Quando, já lá vão uns anitos largos, Peter Jackson foi a Hollywood pela primeira vez, nem o apadrinhamento de Robert Zemeckis garantiu o êxito à sua comédia de terror "Agarrem Estes Fantasmas" (1996). No interim, houve o triunfo global da trilogia do "Senhor dos Anéis" (2001-03) e a sua reinvenção inspirada mas pouco unânime de "King Kong" (2005) - mas nem isso, nem o apadrinhamento de Steven Spielberg, que abençoou pessoalmente o desejo de Jackson rodar a adaptação do romance de Alice Sebold, salvaram "Visto do Céu". Que, de um dos filmes de estúdio mais aguardados de 2009 (sobretudo porque já estava praticamente pronto desde 2008 e o estúdio tomou a decisão de o desviar com vista à temporada dos prémios 2009), se tornou num "filho enjeitado", mal acolhido pela crítica e recebido com indiferença pelo público - e, humilhação suprema, ignorado pelos Óscares aos quais se estava a fazer a jeito.
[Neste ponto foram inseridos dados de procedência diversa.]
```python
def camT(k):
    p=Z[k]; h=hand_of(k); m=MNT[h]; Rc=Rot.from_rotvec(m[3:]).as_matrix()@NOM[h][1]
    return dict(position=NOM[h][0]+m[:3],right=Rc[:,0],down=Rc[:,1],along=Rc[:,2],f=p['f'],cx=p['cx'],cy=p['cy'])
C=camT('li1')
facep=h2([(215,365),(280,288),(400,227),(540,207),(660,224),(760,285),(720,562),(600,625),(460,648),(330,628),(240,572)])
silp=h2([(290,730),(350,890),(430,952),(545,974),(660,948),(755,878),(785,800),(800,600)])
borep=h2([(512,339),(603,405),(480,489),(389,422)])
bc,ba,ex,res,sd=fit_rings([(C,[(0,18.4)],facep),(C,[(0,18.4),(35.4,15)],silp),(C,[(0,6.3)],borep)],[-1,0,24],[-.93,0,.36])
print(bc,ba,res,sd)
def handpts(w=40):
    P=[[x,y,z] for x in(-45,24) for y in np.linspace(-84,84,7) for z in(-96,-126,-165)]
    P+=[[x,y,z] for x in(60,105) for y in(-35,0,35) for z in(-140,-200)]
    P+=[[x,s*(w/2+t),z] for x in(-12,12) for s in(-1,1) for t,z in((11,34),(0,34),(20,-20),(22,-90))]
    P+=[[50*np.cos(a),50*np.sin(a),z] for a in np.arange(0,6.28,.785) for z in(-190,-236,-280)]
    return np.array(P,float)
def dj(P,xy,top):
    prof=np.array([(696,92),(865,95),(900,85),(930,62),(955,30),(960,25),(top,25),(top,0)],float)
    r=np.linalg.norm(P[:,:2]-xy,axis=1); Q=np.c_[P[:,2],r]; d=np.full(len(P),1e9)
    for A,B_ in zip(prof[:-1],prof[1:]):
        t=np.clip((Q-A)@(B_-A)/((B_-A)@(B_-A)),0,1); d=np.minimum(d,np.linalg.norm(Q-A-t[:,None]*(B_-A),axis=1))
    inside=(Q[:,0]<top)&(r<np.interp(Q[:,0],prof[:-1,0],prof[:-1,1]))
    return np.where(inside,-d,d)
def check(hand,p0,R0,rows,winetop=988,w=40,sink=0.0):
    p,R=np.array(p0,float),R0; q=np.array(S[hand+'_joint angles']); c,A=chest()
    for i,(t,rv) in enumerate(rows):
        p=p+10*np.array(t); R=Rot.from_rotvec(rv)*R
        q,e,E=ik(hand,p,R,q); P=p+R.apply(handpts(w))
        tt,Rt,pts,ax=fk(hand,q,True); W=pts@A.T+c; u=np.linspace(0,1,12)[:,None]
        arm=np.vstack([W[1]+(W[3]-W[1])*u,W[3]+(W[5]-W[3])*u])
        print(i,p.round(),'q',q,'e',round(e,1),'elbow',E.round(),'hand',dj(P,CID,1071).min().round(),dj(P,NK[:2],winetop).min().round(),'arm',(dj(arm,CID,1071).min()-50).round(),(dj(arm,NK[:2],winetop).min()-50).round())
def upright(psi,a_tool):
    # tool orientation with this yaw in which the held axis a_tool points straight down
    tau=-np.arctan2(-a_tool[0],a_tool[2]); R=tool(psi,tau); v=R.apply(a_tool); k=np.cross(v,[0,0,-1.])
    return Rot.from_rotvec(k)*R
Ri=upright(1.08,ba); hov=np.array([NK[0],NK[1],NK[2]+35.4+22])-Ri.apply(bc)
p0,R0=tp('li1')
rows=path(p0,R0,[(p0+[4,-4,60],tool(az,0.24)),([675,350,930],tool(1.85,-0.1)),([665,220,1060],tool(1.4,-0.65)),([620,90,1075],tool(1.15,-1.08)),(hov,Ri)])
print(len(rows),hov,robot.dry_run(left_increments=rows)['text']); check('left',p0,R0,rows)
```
Este tipo de trajectórias em montanha russa têm, não poucas vezes, algo de injusto e é isso que incomoda na resposta a "Visto do Céu". É verdade que o novo opus de Jackson não está à altura do que o cineasta fez antes, e é inevitável compará-lo ao "Heavenly Creatures" (1994) que fez a maior parte das pessoas perceber que havia aqui um cineasta mais do que o praticante do cinema de género que até ali existia. Mas não é a catástrofe anunciada, e as reacções negativas parecem algo empoladas perante um filme que se esforça por encontrar um tom fora do comum, um equilíbrio difícil e precário entre dois géneros com tradição em Hollywood - as fantasias românticas sobrenaturais (com "Ghost - Espírito do Amor", 1990, Jerry Zucker como exemplo possível) e os dramas familiares sérios (estamo-nos a lembrar das "Vidas Privadas" de Todd Field, 2001).
O problema é que a premissa central do livro e do filme exige condições ideais de temperatura e pressão para o tom ser modulado na perfeição: uma adolescente assassinada observa, de um "limbo" entre o céu e a terra, o modo como a família lida com a sua perda enquanto procura descobrir o responsável. E Jackson nunca consegue manter essas condições durante muito tempo. Sempre que o filme se concentra no modo como a família sobrevive à morte de Susie, "Visto do Céu" é excelente. Os momentos mais convencionalmente "policiais" ou "dramáticos" podiam fazer parte de um filme clássico - a "invasão doméstica" de Rose McIver é um momento digno de Hitchcock, as cenas com Susan Sarandon no papel da avó desvairada são um mimo de comédia familiar de bom coração.
Mas, quando Jackson passa para o além, para o limbo de Susie, o espiritualismo agnóstico de factura "new-age" simbolista que propõe (que não anda longe das visões celestiais do conterrâneo Vincent Ward em "Para Além do Horizonte", 1998) trai a sensação de uma criança que descobriu um brinquedo novo e brinca com ele até à exaustão, de um segundo filme que "penetra" no primeiro sem ter sido convidado. Nesse processo, o neo-zelandês desbarata não apenas o excelente elenco que reuniu (e que, na sua maioria, acaba por não ter personagens para defender nem arcos narrativos para contar) como deixa fugir a ideia-chave do filme.
"Visto do Céu" deixa de ser sobre uma família que enfrenta a morte de uma filha, e passa a falar de um possível além - como se Jackson tivesse perdido de vista a história que começou por querer contar ou fosse incapaz de escolher entre um dos dois filmes que cresceram da mesma história. Até Susie (uma criação notável da jovem irlandesa Saoirse Ronan, que aguenta o filme aos ombros sem esforço) acaba por escolher um caminho; Jackson não consegue. Isso não faz de "Visto do Céu" o mau filme que tantos apregoam, apenas um bom filme perdido no meio de um falhanço intrigante. Jackson correu um risco e perdeu-o, mas pelo menos perdeu-o honrosamente.